Time to make my house shrine to welcome the baby,  New Mexico style.

  My Father's side, I recognize nine.  Beti and Aunt Clara, the last two of the trio above.




Sunday, March 20, 2016

Hi Ho Silver Ghazal

Hi Ho Silver Ghazal with photos

What I keep forgetting is I  keep forgetting
Every time I stand up, it takes a day to sit down

The first blue bird is bathing in between robins
We're waiting for the tanagers to flit down

All year the word cancer keeps whispering
to some it is shouting, screams till she bit down

The old poets I love don't live in China, they long
ago left Japan, to visit me, stroll Forward Ave. a bit down


He said "I never heard of Nepal
now people go there like downtown" 

My mother is persistent from beyond this life.
Just now I order a matchbook with her name written down.

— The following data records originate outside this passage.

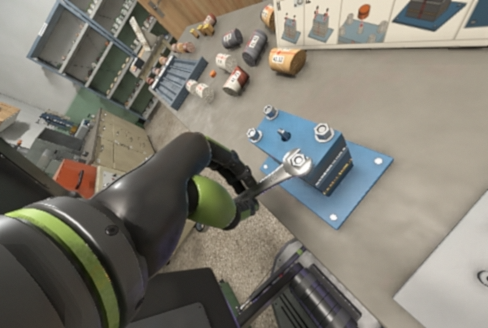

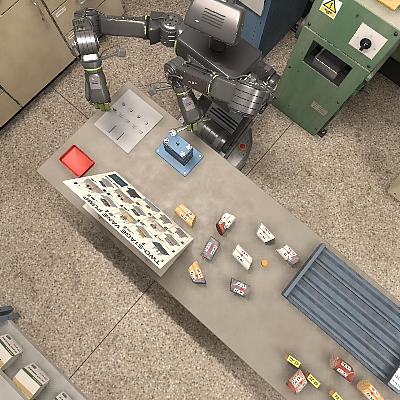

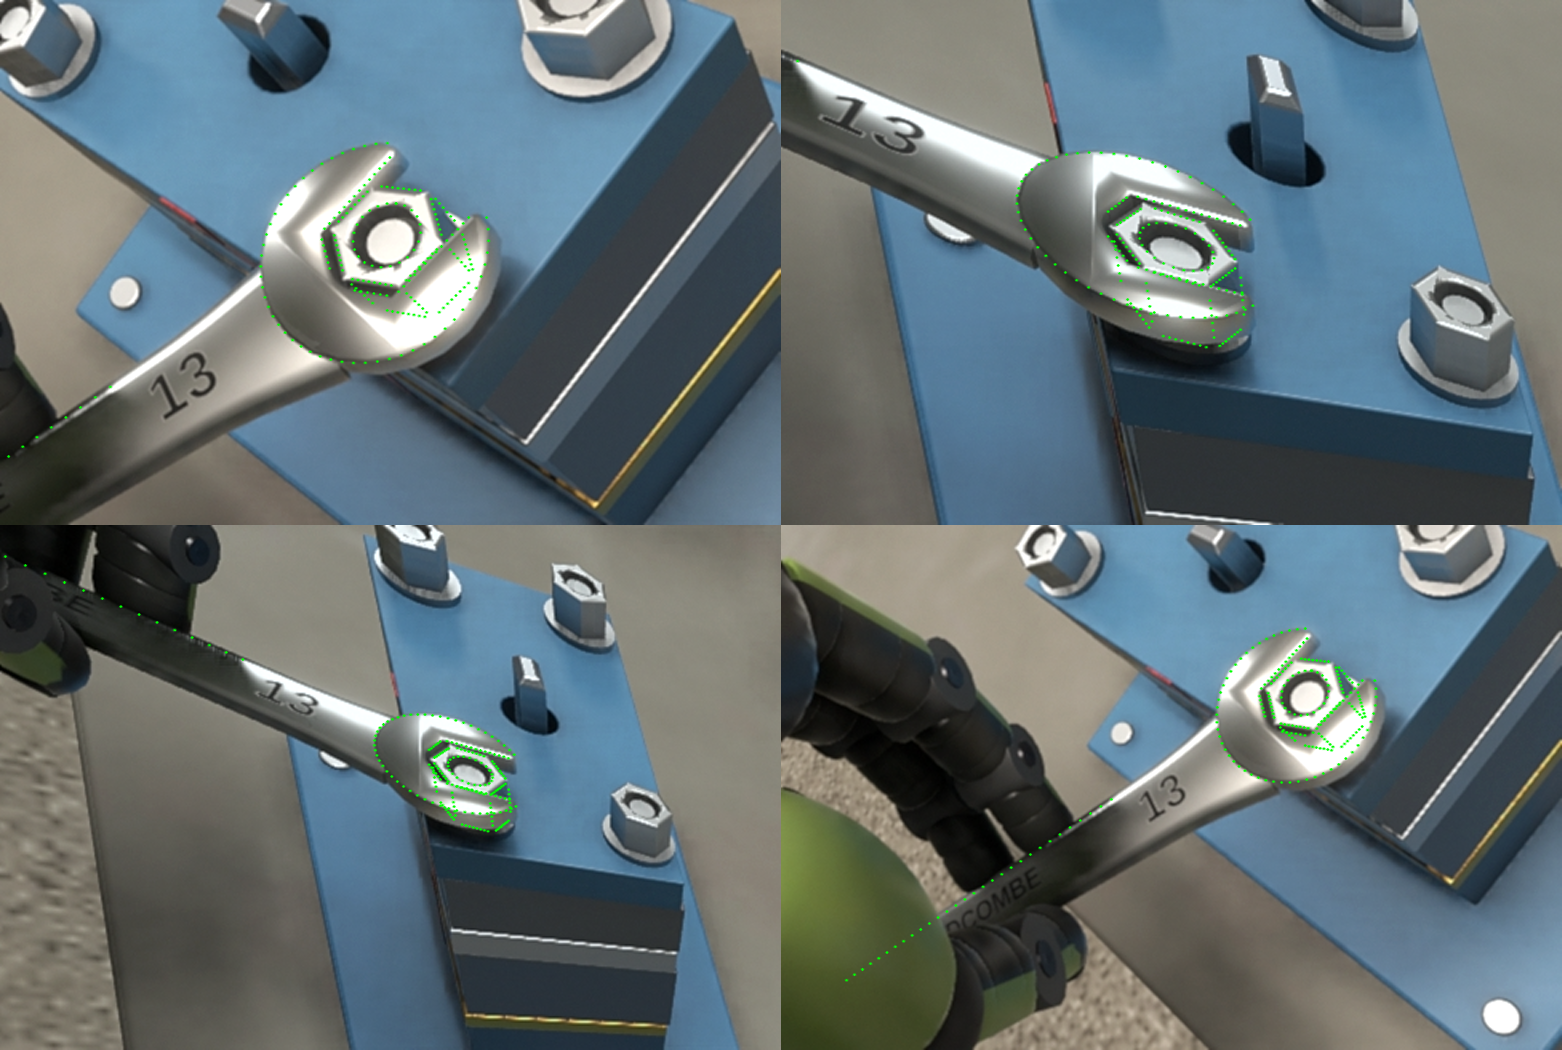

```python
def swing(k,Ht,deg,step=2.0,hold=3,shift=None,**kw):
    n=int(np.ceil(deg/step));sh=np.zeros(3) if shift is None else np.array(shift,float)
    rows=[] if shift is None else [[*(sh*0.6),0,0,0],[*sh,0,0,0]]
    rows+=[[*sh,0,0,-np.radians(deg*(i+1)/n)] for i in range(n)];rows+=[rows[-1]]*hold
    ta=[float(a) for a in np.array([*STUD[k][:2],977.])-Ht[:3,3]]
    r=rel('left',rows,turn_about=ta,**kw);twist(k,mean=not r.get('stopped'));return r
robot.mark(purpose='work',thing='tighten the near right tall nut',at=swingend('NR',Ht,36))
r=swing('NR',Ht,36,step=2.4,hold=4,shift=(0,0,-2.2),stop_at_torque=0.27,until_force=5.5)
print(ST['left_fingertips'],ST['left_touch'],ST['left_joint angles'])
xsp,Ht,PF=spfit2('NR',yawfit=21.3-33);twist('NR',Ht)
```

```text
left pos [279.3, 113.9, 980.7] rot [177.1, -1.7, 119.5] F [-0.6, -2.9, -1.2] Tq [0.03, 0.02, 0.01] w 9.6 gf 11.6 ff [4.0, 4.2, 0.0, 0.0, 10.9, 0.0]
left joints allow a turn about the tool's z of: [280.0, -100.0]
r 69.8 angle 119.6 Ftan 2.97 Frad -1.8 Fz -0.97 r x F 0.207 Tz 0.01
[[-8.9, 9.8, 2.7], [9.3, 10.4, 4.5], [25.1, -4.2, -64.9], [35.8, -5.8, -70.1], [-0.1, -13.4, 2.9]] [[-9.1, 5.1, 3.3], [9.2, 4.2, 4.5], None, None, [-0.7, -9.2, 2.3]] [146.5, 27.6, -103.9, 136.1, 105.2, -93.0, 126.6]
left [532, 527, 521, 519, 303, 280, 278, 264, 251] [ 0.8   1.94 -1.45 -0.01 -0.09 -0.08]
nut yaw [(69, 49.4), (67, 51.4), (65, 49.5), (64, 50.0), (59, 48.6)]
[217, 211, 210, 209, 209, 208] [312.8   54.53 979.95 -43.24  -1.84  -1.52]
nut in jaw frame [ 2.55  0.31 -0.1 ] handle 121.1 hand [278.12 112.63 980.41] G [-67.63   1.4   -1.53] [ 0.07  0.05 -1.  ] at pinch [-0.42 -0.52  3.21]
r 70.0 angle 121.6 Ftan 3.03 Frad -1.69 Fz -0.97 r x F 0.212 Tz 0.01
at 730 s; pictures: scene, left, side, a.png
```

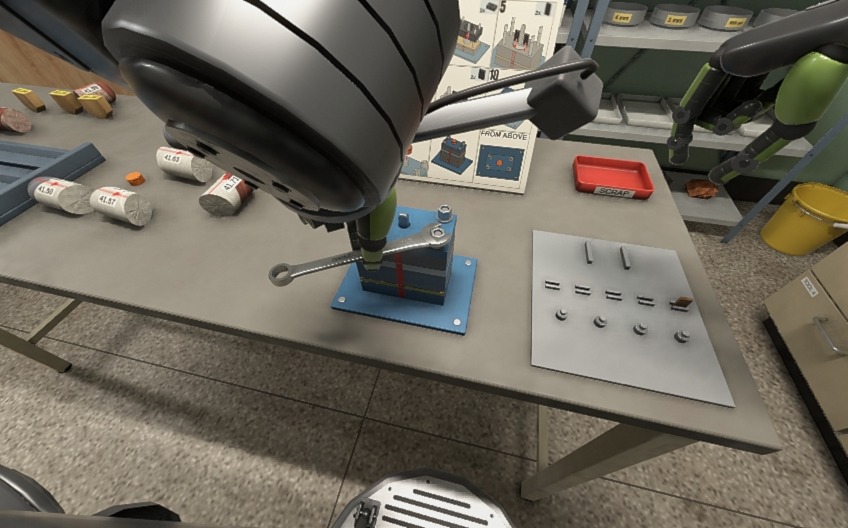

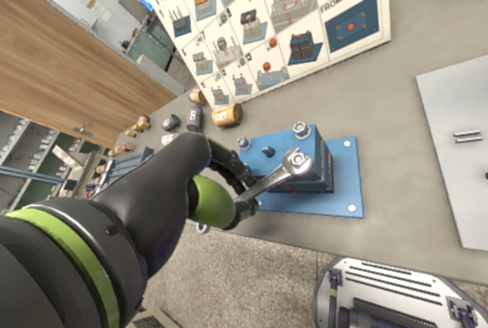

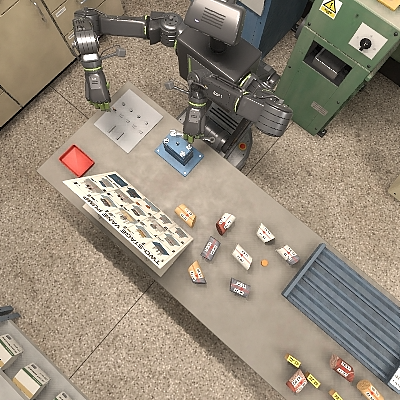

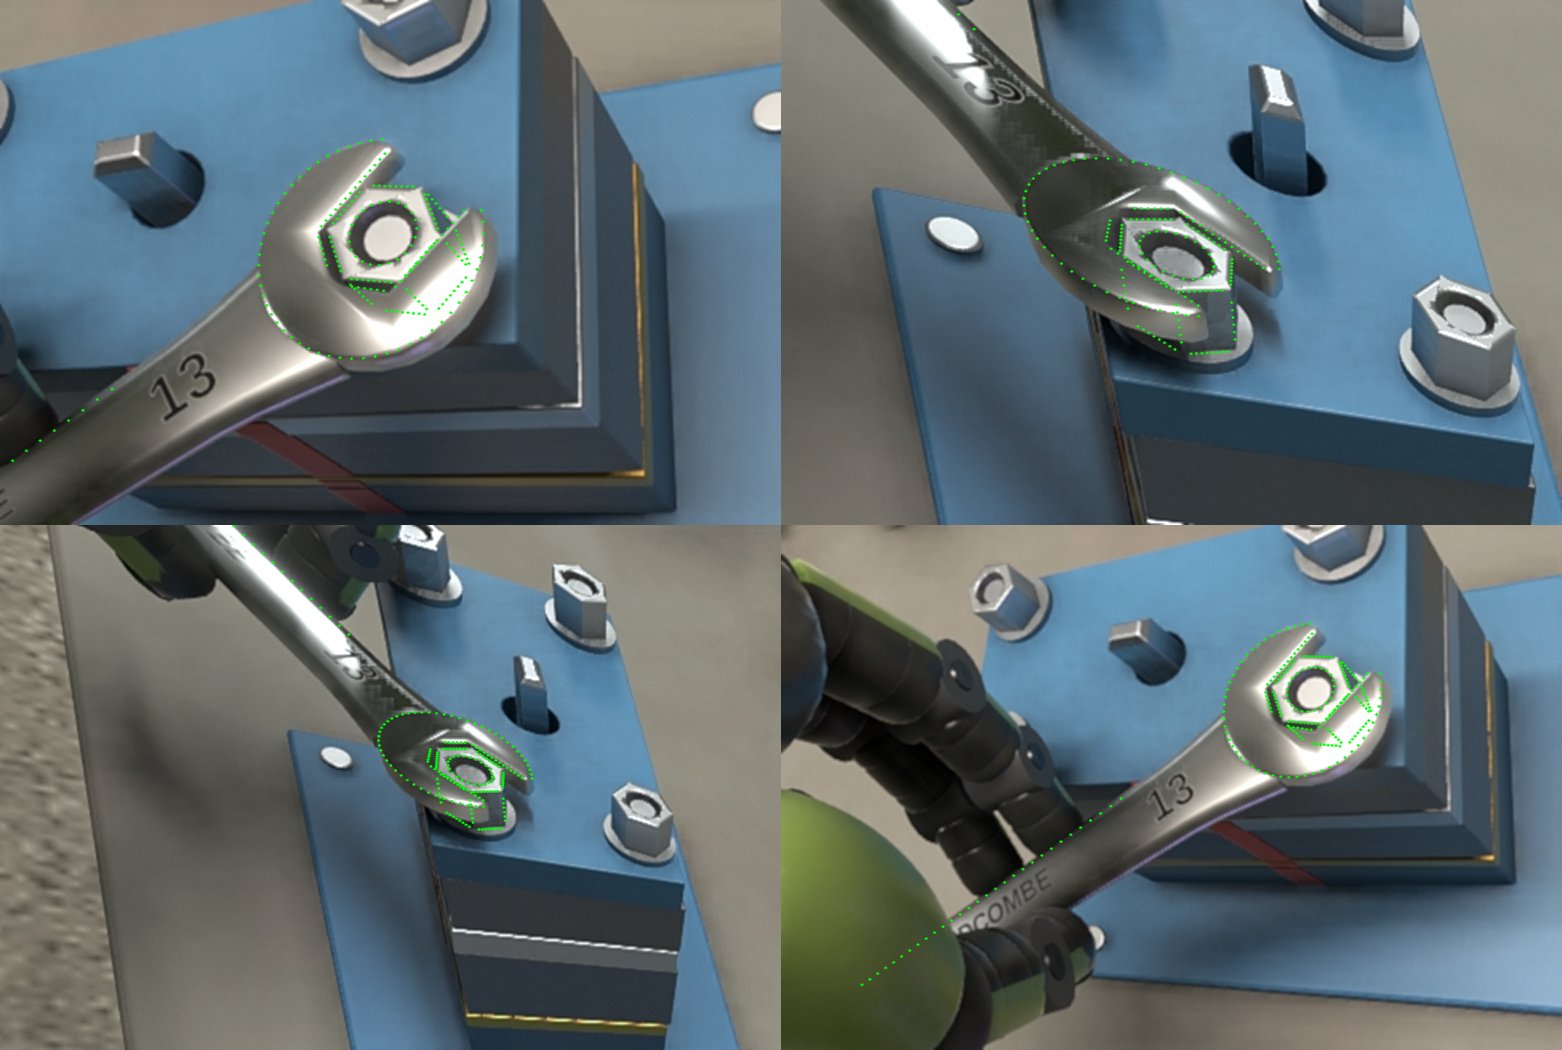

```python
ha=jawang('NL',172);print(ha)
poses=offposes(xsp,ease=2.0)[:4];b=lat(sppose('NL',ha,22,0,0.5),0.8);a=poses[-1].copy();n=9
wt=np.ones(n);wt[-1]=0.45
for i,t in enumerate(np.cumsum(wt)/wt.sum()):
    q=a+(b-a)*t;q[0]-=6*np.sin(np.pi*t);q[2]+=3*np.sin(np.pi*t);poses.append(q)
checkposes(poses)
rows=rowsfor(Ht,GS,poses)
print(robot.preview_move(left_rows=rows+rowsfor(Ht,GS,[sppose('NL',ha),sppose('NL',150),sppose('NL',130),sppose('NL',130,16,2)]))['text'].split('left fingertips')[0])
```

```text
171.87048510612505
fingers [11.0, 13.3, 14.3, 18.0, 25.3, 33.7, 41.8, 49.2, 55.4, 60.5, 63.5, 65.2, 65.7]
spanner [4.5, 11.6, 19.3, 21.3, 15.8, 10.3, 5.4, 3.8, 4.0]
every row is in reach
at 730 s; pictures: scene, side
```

"Can you imagine silver in her house?" my bro asked, meaning my abode.
"Yes," my stepdad said. "Hi Ho Silver." That old clown.

We are awaiting the next baby. It is a long road
all have taken, between the heart and the crown.

Today we will visit a farm, a library, some new
folks who braved the elements to land in this town.

Last week we helped clean road for the pilgrims to walk down.
Easter Sunday, plum blossoms, the water in the ditch pours down

Life is indeed full, you old fool Joan Logghe.
There are three of us, just Google us, now sit town.